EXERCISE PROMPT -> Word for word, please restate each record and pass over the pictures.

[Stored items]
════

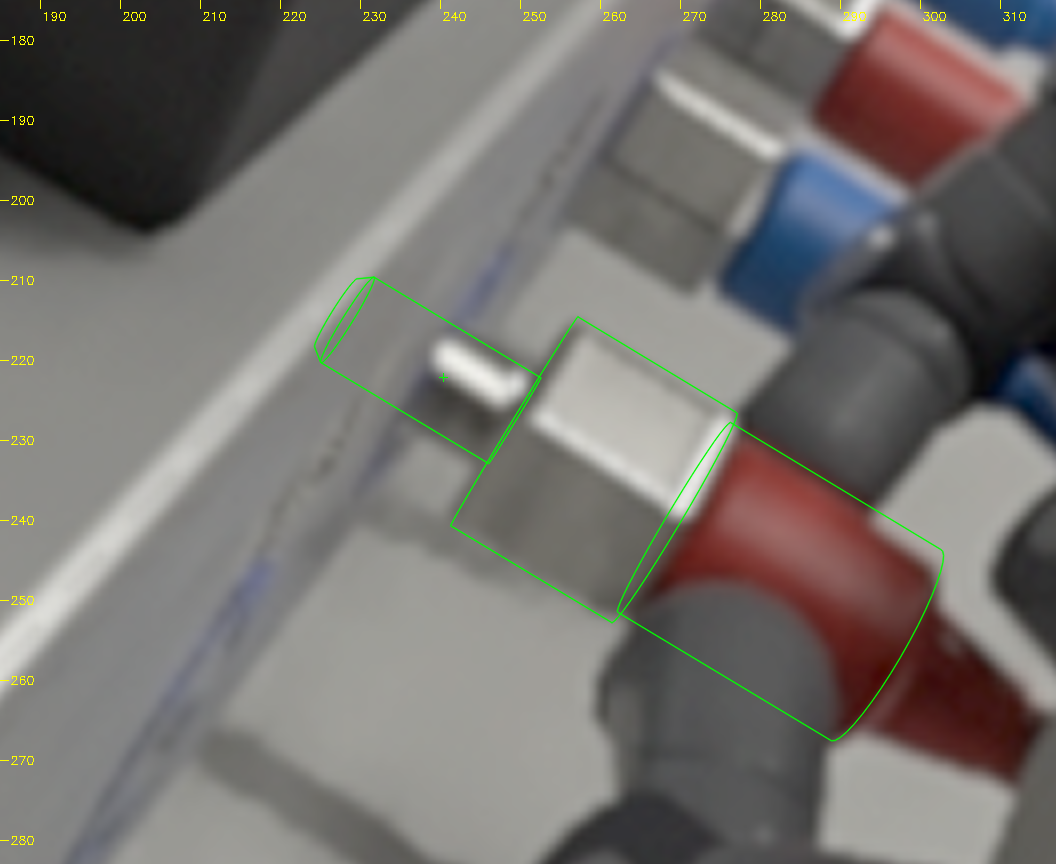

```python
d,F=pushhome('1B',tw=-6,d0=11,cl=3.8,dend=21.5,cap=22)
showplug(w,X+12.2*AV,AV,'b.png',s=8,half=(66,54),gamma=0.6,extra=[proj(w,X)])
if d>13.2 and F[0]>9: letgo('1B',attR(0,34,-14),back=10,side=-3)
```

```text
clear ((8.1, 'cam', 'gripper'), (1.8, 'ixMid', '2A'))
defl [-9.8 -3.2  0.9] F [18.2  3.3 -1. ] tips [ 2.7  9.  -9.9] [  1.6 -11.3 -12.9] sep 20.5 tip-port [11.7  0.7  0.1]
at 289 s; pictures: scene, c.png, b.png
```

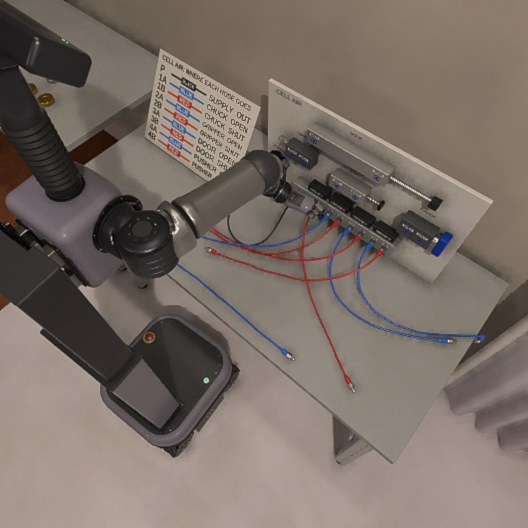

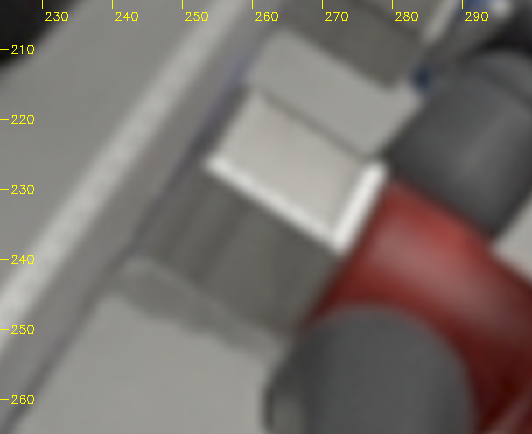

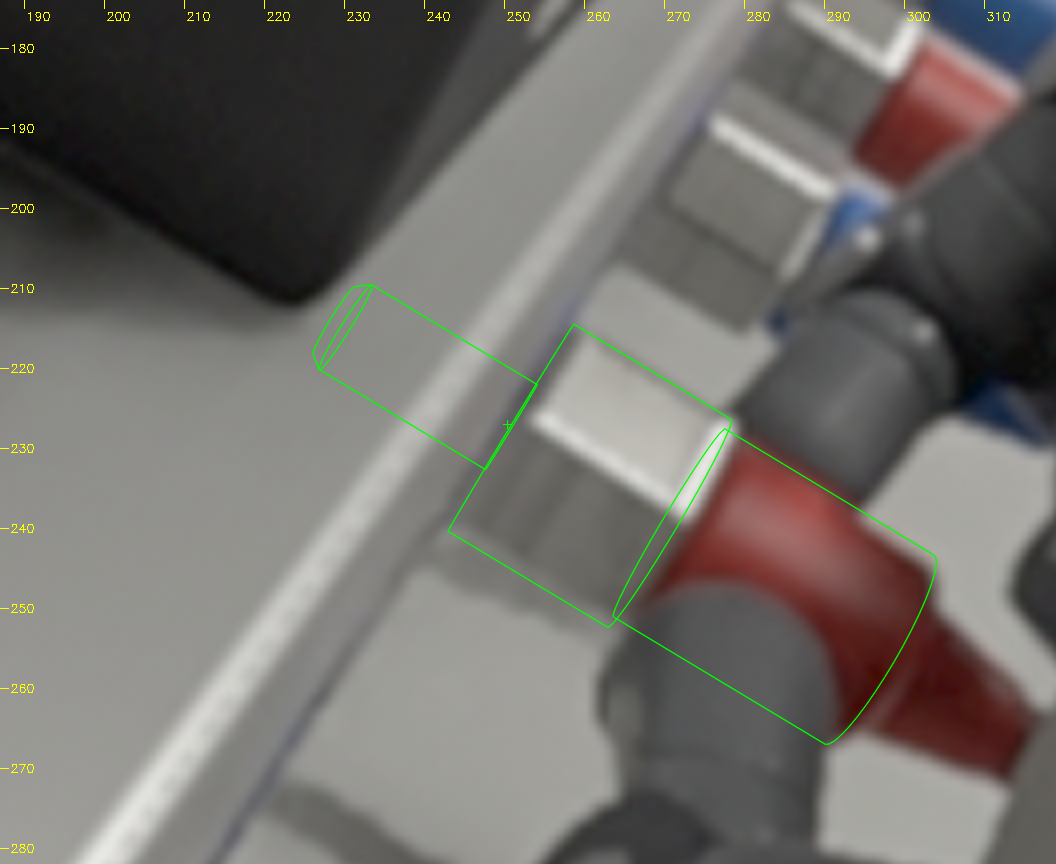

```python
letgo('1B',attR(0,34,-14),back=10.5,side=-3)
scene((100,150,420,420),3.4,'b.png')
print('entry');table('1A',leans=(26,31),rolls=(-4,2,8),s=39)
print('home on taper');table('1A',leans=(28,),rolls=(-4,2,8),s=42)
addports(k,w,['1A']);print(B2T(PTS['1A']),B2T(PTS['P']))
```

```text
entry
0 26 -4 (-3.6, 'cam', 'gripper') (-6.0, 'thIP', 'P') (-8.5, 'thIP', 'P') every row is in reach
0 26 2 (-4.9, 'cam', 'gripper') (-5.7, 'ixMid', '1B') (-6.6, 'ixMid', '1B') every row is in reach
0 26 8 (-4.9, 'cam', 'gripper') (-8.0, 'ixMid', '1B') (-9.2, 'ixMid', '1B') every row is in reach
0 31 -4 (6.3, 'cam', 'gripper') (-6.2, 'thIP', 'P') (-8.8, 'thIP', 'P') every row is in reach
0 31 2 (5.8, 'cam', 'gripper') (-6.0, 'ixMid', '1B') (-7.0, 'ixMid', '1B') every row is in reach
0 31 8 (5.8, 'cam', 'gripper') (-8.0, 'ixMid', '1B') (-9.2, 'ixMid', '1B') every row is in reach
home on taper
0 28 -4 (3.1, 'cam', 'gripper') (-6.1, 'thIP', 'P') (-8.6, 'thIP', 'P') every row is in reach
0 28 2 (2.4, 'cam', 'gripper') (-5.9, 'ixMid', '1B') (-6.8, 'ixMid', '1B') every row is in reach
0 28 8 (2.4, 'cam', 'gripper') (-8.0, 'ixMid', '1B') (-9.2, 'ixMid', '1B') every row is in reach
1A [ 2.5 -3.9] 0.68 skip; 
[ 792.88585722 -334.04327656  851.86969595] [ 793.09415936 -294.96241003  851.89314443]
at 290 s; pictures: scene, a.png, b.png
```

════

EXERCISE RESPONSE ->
```python
d,F=pushhome('1B',tw=-6,d0=11,cl=3.8,dend=21.5,cap=22)
showplug(w,X+12.2*AV,AV,'b.png',s=8,half=(66,54),gamma=0.6,extra=[proj(w,X)])
if d>13.2 and F[0]>9: letgo('1B',attR(0,34,-14),back=10,side=-3)
```

```text
clear ((8.1, 'cam', 'gripper'), (1.8, 'ixMid', '2A'))
defl [-9.8 -3.2  0.9] F [18.2  3.3 -1. ] tips [ 2.7  9.  -9.9] [  1.6 -11.3 -12.9] sep 20.5 tip-port [11.7  0.7  0.1]
at 289 s; pictures: scene, c.png, b.png
```




```python
letgo('1B',attR(0,34,-14),back=10.5,side=-3)
scene((100,150,420,420),3.4,'b.png')
print('entry');table('1A',leans=(26,31),rolls=(-4,2,8),s=39)
print('home on taper');table('1A',leans=(28,),rolls=(-4,2,8),s=42)
addports(k,w,['1A']);print(B2T(PTS['1A']),B2T(PTS['P']))
```

```text
entry
0 26 -4 (-3.6, 'cam', 'gripper') (-6.0, 'thIP', 'P') (-8.5, 'thIP', 'P') every row is in reach
0 26 2 (-4.9, 'cam', 'gripper') (-5.7, 'ixMid', '1B') (-6.6, 'ixMid', '1B') every row is in reach
0 26 8 (-4.9, 'cam', 'gripper') (-8.0, 'ixMid', '1B') (-9.2, 'ixMid', '1B') every row is in reach
0 31 -4 (6.3, 'cam', 'gripper') (-6.2, 'thIP', 'P') (-8.8, 'thIP', 'P') every row is in reach
0 31 2 (5.8, 'cam', 'gripper') (-6.0, 'ixMid', '1B') (-7.0, 'ixMid', '1B') every row is in reach
0 31 8 (5.8, 'cam', 'gripper') (-8.0, 'ixMid', '1B') (-9.2, 'ixMid', '1B') every row is in reach
home on taper
0 28 -4 (3.1, 'cam', 'gripper') (-6.1, 'thIP', 'P') (-8.6, 'thIP', 'P') every row is in reach
0 28 2 (2.4, 'cam', 'gripper') (-5.9, 'ixMid', '1B') (-6.8, 'ixMid', '1B') every row is in reach
0 28 8 (2.4, 'cam', 'gripper') (-8.0, 'ixMid', '1B') (-9.2, 'ixMid', '1B') every row is in reach
1A [ 2.5 -3.9] 0.68 skip; 
[ 792.88585722 -334.04327656  851.86969595] [ 793.09415936 -294.96241003  851.89314443]
at 290 s; pictures: scene, a.png, b.png
```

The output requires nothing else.